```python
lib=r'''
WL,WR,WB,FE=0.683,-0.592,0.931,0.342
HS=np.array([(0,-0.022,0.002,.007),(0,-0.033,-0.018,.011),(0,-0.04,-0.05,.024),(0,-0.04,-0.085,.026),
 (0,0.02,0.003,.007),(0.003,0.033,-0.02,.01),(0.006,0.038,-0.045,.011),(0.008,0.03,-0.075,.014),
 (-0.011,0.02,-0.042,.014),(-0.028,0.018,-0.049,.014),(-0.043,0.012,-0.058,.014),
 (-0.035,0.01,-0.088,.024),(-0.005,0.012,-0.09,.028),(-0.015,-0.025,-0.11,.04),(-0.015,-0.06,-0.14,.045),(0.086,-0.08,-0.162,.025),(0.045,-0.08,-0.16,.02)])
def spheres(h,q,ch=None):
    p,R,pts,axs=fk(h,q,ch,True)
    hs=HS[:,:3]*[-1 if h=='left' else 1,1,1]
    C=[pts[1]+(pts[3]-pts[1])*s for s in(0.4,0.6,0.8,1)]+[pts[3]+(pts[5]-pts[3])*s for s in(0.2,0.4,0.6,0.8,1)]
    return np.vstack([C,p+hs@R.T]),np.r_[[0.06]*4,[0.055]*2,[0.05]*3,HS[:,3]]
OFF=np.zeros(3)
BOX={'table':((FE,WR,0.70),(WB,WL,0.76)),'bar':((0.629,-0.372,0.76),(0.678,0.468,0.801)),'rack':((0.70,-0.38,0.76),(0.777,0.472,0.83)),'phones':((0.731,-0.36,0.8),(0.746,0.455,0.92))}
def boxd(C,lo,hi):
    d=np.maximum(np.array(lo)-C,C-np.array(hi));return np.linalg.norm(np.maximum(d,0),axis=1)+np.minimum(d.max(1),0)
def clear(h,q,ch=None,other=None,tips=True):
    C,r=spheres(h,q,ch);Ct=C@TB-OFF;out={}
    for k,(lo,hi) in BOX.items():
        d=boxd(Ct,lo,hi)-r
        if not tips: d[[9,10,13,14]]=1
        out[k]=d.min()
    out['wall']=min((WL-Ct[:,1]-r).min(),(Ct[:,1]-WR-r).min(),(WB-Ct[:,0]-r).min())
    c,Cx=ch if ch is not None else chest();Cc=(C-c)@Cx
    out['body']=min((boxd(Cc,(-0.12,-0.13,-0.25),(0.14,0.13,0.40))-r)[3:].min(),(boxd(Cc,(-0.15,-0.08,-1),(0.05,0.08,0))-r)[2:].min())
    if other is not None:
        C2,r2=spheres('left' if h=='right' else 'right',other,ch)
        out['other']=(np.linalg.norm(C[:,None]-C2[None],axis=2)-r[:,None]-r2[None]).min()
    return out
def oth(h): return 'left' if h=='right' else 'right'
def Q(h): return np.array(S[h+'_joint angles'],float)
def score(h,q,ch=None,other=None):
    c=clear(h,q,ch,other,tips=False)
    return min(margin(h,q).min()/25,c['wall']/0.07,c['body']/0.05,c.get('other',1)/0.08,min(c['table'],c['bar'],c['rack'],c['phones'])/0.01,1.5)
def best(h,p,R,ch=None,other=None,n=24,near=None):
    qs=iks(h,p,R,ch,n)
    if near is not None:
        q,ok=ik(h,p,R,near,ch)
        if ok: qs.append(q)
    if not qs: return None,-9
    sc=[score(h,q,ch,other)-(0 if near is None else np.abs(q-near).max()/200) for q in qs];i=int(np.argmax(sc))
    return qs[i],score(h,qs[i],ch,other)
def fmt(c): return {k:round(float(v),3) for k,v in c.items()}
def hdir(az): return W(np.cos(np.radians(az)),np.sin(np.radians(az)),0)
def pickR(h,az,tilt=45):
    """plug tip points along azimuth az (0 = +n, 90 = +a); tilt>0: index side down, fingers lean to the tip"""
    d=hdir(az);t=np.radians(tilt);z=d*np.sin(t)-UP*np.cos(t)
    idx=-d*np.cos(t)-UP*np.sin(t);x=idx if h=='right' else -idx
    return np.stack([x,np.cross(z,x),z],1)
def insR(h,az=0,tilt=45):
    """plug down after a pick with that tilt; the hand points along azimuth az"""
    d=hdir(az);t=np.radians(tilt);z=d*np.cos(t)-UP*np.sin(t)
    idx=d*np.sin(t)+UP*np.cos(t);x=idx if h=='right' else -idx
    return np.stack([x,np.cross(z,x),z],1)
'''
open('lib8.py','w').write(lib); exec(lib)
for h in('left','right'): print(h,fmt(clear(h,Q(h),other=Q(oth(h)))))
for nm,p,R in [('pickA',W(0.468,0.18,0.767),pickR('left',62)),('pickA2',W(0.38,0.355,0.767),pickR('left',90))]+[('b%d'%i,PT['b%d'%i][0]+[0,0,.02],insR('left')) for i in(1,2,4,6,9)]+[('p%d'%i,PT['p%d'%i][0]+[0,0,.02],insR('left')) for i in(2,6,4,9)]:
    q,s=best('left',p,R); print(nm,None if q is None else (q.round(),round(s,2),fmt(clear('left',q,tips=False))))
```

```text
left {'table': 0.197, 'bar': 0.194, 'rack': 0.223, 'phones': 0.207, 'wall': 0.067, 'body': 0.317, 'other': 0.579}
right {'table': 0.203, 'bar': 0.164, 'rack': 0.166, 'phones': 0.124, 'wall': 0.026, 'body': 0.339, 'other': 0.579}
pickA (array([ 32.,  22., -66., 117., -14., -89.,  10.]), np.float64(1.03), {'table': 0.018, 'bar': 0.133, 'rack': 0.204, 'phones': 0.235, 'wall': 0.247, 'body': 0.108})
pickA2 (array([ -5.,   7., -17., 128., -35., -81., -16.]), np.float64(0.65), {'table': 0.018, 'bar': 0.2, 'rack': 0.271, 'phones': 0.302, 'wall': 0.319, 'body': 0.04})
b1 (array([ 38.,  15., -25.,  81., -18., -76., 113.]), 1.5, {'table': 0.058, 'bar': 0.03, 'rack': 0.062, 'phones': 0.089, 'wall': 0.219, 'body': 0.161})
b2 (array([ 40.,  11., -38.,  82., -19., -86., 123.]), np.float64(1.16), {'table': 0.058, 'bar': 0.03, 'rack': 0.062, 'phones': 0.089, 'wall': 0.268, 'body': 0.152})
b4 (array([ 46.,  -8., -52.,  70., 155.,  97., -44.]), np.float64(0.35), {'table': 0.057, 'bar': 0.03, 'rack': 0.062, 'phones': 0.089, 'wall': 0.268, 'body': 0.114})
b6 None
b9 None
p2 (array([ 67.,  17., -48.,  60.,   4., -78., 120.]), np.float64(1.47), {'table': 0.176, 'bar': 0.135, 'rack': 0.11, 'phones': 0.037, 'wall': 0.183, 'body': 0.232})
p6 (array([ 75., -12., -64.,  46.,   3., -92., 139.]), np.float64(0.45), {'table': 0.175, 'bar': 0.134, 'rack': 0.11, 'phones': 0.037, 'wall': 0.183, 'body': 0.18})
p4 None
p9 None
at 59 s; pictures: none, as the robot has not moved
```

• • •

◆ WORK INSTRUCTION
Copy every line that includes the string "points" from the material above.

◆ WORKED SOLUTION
    """plug tip points along azimuth az (0 = +n, 90 = +a); tilt>0: index side down, fingers lean to the tip"""
    """plug down after a pick with that tilt; the hand points along azimuth az"""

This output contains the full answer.